On 7 February 1600, Elizabeth sent Charles Blount, then 8th Baron Mountjoy, to Ireland to replace Essex. A year later (during the time Essex was committed to the Tower) he petitioned Elizabeth to return to London, but she refused. He returned from Ireland in June of 1603 after her death. (His success in quashing the Irish rebellion earned him the title 1st Earl of Devonshire from James I.)
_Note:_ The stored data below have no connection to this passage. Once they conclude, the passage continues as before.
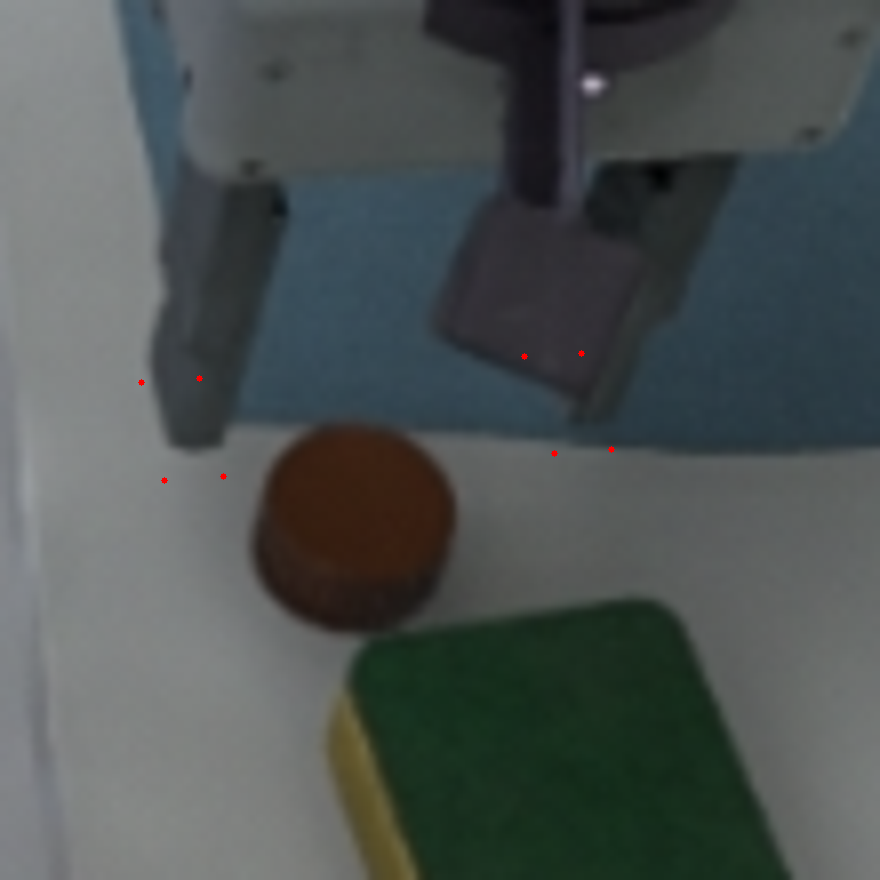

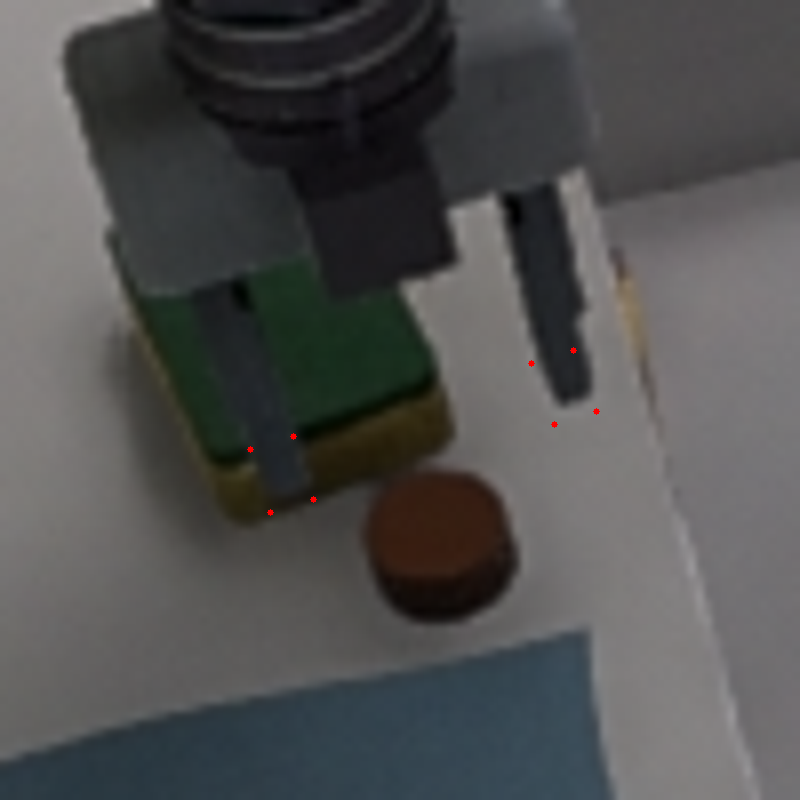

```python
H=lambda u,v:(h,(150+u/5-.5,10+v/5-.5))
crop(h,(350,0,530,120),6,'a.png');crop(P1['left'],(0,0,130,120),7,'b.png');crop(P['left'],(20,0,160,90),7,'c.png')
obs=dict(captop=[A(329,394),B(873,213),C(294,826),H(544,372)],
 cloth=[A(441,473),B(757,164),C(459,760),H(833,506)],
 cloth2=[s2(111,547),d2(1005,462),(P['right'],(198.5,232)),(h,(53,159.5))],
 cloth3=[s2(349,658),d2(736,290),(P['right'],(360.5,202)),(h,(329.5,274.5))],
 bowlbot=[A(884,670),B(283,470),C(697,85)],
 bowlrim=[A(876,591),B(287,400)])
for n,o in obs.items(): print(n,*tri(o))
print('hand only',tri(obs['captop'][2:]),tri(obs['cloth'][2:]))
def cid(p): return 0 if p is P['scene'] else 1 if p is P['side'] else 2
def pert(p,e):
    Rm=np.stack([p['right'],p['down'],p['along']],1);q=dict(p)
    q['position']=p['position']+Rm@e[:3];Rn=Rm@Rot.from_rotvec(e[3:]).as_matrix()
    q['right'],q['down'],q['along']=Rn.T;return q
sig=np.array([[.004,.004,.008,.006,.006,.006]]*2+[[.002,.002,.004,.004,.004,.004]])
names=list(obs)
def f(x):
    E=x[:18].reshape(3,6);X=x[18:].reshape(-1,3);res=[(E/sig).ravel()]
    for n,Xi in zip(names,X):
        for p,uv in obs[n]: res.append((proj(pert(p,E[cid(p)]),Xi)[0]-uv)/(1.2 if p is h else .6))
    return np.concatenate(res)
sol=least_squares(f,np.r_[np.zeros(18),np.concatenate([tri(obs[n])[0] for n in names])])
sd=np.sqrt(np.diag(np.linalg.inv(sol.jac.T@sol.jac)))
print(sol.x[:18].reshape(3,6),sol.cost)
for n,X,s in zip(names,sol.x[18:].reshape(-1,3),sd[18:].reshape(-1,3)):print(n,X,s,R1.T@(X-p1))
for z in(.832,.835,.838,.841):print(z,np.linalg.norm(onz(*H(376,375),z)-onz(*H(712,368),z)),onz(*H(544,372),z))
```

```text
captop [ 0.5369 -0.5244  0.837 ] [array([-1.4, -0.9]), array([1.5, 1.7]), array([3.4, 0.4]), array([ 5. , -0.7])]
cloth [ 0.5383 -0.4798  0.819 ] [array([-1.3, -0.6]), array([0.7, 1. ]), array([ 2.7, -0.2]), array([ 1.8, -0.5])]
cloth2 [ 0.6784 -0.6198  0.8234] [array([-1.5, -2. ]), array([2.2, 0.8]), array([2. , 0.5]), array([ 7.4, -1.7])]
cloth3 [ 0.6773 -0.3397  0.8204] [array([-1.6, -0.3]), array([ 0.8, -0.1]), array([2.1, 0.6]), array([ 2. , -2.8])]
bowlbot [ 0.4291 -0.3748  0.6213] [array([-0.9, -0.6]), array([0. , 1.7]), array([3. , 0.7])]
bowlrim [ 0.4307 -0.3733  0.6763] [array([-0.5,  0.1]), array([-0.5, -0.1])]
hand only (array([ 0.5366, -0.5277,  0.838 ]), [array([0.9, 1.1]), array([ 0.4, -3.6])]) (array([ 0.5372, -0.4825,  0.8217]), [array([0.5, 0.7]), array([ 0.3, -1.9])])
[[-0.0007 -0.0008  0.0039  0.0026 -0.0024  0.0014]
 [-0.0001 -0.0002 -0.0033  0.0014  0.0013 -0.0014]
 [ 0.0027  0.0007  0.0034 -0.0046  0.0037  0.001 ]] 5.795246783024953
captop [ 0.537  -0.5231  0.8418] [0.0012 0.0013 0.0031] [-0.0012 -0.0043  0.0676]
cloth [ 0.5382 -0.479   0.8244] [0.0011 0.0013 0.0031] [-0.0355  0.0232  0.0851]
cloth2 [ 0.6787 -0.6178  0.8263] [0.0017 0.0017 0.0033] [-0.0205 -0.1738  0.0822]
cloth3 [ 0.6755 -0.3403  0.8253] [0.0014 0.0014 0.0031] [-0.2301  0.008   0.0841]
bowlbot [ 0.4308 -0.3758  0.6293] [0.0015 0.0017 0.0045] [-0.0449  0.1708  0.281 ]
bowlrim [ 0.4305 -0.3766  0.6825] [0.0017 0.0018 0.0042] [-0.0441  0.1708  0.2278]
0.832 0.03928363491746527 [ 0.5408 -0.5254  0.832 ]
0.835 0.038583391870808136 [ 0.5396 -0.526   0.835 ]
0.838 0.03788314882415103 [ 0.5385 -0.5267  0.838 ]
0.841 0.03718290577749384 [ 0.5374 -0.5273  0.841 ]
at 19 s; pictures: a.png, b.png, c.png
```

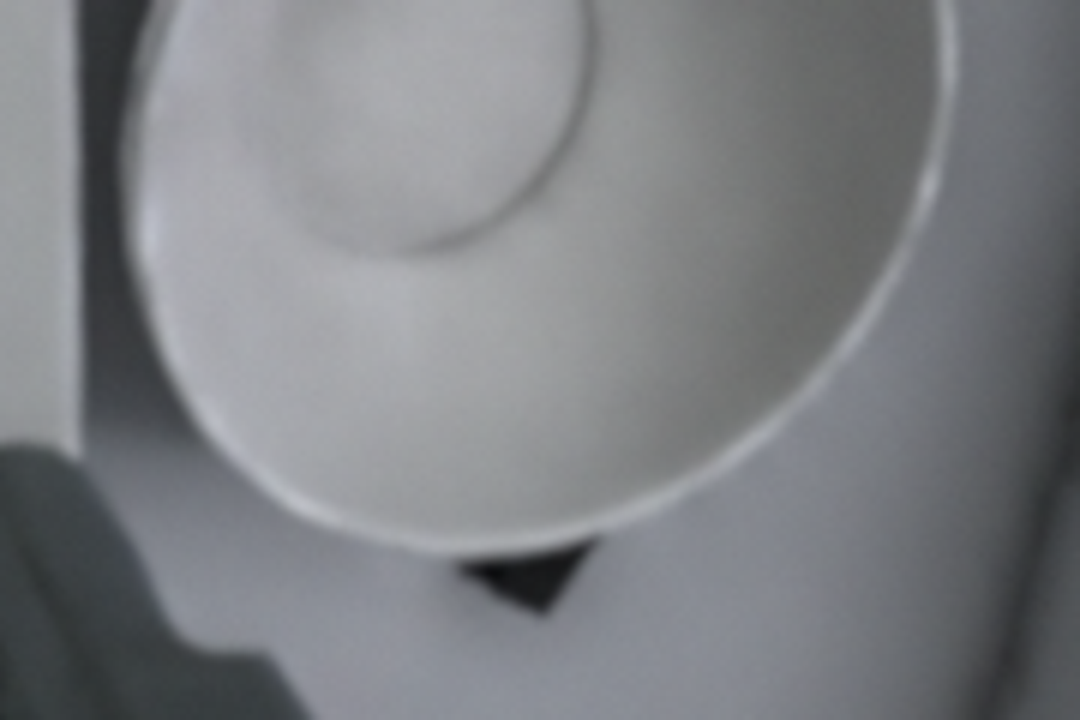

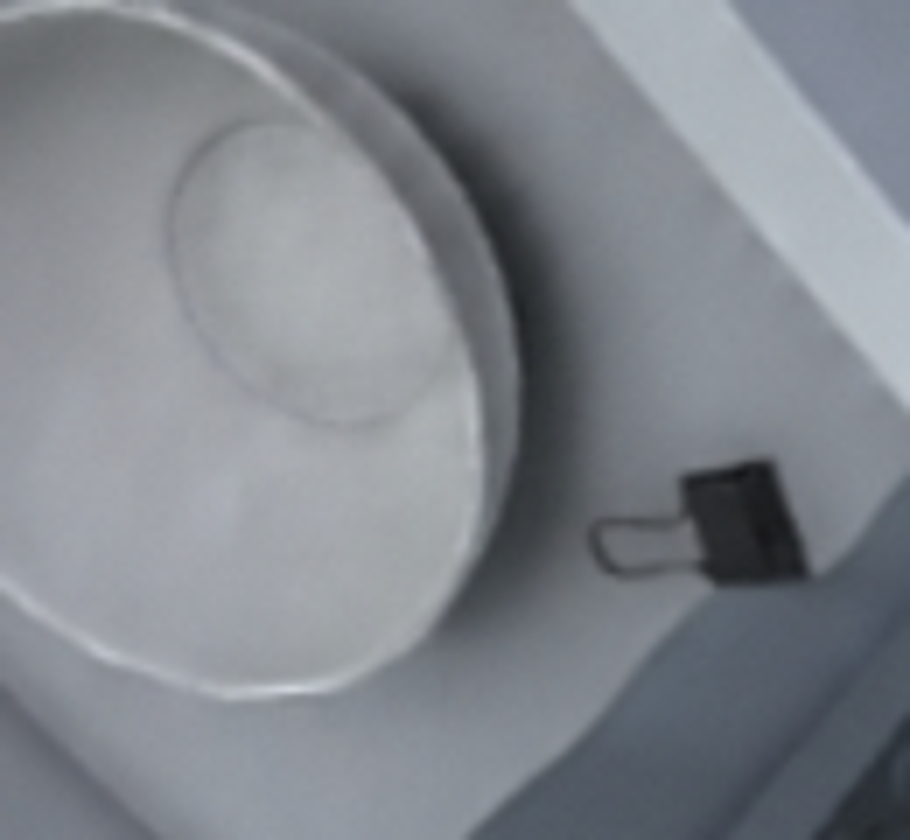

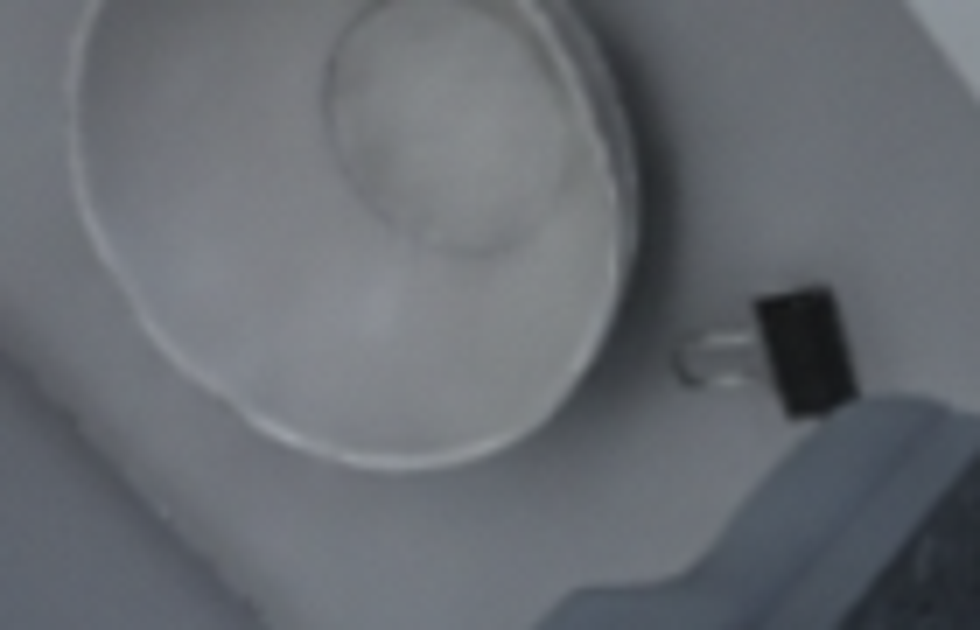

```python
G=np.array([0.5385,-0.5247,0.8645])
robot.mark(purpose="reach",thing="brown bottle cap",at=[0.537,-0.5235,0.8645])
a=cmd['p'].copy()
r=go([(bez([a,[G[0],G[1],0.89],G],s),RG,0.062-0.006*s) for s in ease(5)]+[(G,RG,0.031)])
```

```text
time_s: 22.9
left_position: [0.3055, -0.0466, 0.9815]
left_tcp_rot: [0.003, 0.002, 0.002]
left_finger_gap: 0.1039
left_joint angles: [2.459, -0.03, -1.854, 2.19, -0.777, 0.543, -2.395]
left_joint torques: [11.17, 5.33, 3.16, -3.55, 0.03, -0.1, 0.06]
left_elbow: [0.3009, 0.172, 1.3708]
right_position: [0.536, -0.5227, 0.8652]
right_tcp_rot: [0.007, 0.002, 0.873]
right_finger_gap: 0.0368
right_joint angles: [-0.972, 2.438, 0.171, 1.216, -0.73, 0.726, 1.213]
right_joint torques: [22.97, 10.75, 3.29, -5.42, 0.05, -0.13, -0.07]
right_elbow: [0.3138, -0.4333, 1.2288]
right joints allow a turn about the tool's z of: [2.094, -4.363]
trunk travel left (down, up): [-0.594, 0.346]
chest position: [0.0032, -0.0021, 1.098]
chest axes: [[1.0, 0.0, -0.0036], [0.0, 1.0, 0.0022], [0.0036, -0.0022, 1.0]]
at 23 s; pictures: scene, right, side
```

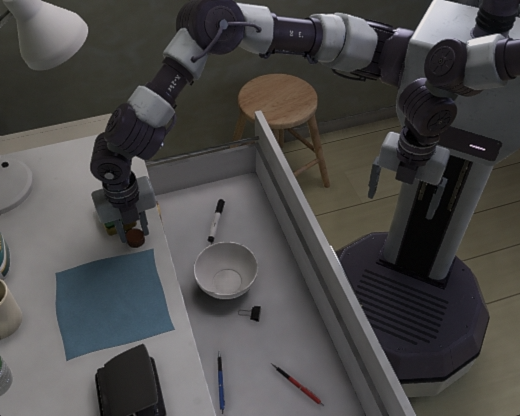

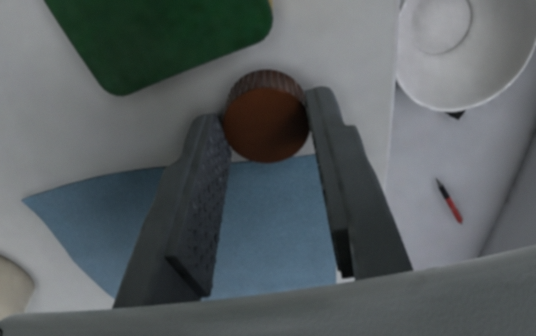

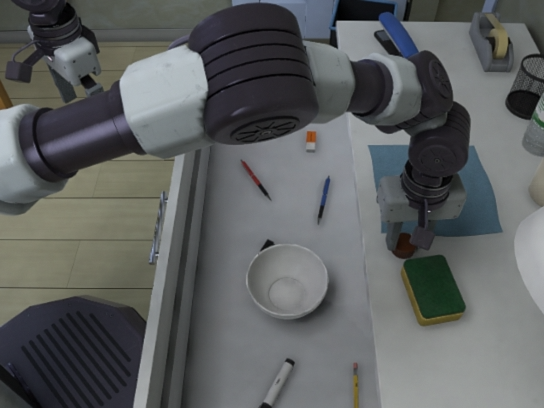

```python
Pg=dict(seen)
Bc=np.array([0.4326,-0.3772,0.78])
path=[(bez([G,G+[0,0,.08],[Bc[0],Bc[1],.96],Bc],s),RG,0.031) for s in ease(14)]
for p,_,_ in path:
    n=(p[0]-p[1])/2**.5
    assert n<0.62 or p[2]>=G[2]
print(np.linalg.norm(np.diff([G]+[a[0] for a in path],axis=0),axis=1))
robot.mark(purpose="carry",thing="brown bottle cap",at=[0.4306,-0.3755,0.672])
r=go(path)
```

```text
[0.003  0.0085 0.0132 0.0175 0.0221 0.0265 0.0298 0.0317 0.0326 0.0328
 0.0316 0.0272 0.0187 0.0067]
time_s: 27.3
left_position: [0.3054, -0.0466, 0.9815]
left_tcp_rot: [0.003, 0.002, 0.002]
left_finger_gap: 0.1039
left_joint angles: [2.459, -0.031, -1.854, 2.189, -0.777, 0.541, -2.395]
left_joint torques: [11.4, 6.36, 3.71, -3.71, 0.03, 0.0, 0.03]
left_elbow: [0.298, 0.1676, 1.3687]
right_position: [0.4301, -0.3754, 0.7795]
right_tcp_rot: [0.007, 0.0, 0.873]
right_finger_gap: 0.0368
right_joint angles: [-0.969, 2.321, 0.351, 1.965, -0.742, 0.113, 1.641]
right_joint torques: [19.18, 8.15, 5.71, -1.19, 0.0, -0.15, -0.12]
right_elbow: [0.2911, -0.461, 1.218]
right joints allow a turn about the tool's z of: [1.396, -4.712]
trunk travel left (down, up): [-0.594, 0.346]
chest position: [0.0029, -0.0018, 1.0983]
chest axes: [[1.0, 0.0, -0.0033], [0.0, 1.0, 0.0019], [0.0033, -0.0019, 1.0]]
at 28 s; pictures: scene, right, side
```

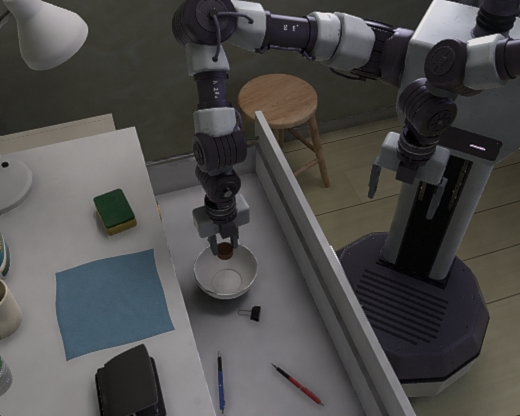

During this time in Ireland Devonshire could have sired Ruth, though there is no mention of that in Varlow's book or, indeed, anywhere else I've looked. Still, the presumptuousness of assuming his name (Blount) and his title (Devonshire) would not have been tolerated unless there were accepted facts on the ground to sustain the claim. For this reason alone I'm content (for now) to accept the fact that Charles Blount, 8th Baron Mountjoy and 1st Earl of Devonshire was the father of Ruth Blount/Devonshire.
Please contact me at tahneyhuiet@gmail.com and I will send you proof of this relationship from ancestry.com
Tahney, BB5517428 - a DNA relationship vía ancestry would not be meaningful. You’d need to conduct or participate in a fuller, peer reviewed and published study, backed up by record evidence.
This is whet you sent.
Tahney, BB5517428 I need to repeat.
Geni does not accept autosomnal genetic matches as evidence of historic ancestry, with the rare exceptions of specific studies published in peer reviewed journals or similar.
We offer atDNA matching from FamilyTree DNA accounts. It caps at (I think) 5 generations.
So, I cannot think of any way we’d be linking Ruth to Charles Blount without record evidence such as a Will. You may be able to purchase it from UK archives.